A few weeks after the Times article was published, Thai government officials notified Ms. Beech that Ayu had been returned to her native Thailand with her parents and was in the care of social welfare services.
The South African School Sanitation Crisis
After two children drowned in pit toilets (rudimentary latrines dug into the ground) at a school in South Africa’s Mpumalanga province, The Times’s Norimitsu Onishi and Selam Gebrekidan investigated the crumbling education system that led to their deaths.
Their article pointed a finger at South Africa’s deputy president, David Mabuza, who is the former premier of the province, “where millions of dollars for education have disappeared into a vortex of suspicious spending, shoddy public construction and brazen corruption to fuel his political ambitions, according to government records and officials in his party.”
Ten days after the Times article was published, President Cyril Ramaphosa announced the launch of a new program, the Sanitation Appropriate for Education Initiative, to tackle the issue.
The long-term impact of the actions taken in response to these three Times articles is uncertain.
An Iraqi official acknowledged that there are dozens of families like the Sudanis, who are struggling to overcome bureaucratic hurdles in order to obtain death benefits.
Activists say the initiative introduced by South Africa’s president is not enough to solve the country’s sanitation crisis, as 4,000 schools are still equipped with deadly pit toilets.

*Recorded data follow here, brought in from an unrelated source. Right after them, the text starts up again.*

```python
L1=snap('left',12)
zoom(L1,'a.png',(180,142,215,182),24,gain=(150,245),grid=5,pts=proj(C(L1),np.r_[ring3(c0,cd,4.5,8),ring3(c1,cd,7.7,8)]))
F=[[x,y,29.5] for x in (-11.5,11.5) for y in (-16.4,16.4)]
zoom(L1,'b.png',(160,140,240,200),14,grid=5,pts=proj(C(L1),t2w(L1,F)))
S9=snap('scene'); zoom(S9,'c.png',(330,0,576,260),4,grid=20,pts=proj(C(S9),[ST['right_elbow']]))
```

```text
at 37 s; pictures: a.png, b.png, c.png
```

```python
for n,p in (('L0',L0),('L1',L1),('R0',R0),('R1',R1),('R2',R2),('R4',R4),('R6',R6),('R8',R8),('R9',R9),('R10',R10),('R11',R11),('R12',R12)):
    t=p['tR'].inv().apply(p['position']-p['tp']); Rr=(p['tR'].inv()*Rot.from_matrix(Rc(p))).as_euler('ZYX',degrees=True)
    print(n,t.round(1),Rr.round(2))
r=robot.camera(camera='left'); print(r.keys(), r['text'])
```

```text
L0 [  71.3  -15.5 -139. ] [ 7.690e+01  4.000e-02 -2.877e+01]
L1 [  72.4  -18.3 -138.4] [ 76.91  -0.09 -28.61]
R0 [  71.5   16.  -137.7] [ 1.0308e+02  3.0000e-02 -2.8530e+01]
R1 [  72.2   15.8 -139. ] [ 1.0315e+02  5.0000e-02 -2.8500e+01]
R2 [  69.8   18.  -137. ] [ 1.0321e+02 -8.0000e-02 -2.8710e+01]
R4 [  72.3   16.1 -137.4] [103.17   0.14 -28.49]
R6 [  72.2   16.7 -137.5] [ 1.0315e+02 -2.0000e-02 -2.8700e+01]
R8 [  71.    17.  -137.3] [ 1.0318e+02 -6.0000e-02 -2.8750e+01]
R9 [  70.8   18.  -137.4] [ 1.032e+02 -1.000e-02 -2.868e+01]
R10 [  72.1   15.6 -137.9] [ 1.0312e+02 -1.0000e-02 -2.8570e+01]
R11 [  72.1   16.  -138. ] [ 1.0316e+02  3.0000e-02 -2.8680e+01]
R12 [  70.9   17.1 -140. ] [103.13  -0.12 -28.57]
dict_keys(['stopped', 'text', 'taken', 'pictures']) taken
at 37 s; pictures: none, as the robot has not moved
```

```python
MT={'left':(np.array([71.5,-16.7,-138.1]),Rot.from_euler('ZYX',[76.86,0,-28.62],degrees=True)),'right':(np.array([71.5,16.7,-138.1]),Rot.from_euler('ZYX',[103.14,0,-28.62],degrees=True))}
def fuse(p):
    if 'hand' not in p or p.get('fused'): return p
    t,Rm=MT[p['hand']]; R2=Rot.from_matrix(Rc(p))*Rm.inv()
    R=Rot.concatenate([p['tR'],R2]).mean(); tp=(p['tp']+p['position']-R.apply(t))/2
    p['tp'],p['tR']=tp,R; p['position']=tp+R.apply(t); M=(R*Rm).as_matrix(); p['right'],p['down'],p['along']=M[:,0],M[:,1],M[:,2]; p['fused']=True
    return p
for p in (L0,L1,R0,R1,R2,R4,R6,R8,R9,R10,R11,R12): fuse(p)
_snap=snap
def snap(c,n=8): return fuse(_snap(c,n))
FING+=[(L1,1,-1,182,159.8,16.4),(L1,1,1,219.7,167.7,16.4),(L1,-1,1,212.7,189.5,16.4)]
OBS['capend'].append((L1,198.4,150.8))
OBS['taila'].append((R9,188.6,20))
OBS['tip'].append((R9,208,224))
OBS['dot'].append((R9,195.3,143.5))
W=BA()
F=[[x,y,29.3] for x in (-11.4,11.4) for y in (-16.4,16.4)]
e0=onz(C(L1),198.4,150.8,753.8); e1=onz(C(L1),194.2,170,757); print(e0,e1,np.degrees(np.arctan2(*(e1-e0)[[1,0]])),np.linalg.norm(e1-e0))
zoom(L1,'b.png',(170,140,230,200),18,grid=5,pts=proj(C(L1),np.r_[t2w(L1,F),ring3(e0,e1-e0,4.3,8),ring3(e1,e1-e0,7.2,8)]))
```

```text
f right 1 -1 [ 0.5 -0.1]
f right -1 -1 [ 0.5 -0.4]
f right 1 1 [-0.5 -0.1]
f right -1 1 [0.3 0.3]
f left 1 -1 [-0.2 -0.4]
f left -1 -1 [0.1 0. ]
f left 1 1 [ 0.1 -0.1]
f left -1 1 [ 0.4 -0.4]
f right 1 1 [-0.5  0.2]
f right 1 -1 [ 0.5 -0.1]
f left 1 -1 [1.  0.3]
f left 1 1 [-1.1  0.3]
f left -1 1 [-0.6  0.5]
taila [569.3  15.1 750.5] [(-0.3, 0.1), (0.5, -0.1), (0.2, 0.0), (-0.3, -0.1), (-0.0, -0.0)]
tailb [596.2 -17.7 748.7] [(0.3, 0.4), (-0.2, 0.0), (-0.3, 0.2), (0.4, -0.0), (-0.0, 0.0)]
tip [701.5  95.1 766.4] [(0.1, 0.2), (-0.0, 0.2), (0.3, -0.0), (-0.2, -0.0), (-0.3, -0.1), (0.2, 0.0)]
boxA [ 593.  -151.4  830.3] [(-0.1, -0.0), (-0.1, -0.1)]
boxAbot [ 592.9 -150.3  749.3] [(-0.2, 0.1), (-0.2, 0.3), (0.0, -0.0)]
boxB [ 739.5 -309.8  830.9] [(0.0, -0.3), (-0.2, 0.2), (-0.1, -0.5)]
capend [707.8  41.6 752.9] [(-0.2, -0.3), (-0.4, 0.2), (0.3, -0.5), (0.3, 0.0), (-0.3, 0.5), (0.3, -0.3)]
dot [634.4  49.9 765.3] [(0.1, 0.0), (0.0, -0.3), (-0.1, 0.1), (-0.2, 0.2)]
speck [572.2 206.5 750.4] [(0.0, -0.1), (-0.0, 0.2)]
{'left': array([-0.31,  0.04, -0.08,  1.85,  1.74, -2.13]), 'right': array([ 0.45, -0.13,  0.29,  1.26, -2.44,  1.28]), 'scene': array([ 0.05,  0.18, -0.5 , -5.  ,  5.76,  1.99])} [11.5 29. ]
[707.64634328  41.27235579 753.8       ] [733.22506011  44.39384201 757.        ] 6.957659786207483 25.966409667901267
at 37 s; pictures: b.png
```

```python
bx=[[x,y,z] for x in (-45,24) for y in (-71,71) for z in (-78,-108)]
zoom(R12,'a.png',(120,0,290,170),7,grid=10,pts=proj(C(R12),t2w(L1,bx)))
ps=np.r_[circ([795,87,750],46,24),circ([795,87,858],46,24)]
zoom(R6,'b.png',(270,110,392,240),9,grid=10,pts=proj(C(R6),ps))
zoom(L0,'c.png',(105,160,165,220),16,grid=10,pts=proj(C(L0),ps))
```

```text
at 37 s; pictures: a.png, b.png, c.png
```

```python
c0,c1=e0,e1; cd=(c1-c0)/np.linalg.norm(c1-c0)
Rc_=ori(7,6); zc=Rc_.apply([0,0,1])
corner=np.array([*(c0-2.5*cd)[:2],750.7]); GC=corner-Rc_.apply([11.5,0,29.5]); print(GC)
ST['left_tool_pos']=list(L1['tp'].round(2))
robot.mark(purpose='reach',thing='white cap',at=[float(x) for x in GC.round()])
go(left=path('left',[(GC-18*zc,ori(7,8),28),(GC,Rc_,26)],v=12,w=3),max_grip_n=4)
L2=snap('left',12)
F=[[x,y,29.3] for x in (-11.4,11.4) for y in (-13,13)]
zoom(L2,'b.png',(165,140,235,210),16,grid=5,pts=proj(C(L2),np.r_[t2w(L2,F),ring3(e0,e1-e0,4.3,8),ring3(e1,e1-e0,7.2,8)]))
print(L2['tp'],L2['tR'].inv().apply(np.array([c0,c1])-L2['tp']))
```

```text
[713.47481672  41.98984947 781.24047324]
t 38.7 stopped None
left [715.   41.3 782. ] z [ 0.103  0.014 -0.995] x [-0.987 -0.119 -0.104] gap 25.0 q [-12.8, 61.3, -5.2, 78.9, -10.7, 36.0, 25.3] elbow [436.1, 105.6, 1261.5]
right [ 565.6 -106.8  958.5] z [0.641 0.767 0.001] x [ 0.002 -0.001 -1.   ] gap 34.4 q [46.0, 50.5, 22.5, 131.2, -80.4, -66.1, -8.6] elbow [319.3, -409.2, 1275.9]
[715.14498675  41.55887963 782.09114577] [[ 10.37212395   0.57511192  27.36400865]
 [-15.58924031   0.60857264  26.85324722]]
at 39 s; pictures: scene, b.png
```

And while Ayu was separated from her husband through Thai intervention, the issue of child marriages in Malaysia has yet to be resolved, even if the government says it’s working toward raising the minimum age of unions to 18. Ms. Beech said that many Malaysians are disturbed that no governmental body stepped in right away to protect girls like Ayu.
Still, Michael Slackman, The Times’s International editor, stressed that the fact that these stories had immediate impact in a relatively short amount of time signals the power of the press to sway change.
“Our journalism had a tangible impact on the lives of people in three countries, on two continents,” he said. “That is a testament to the growing reach of The Times’s global report.”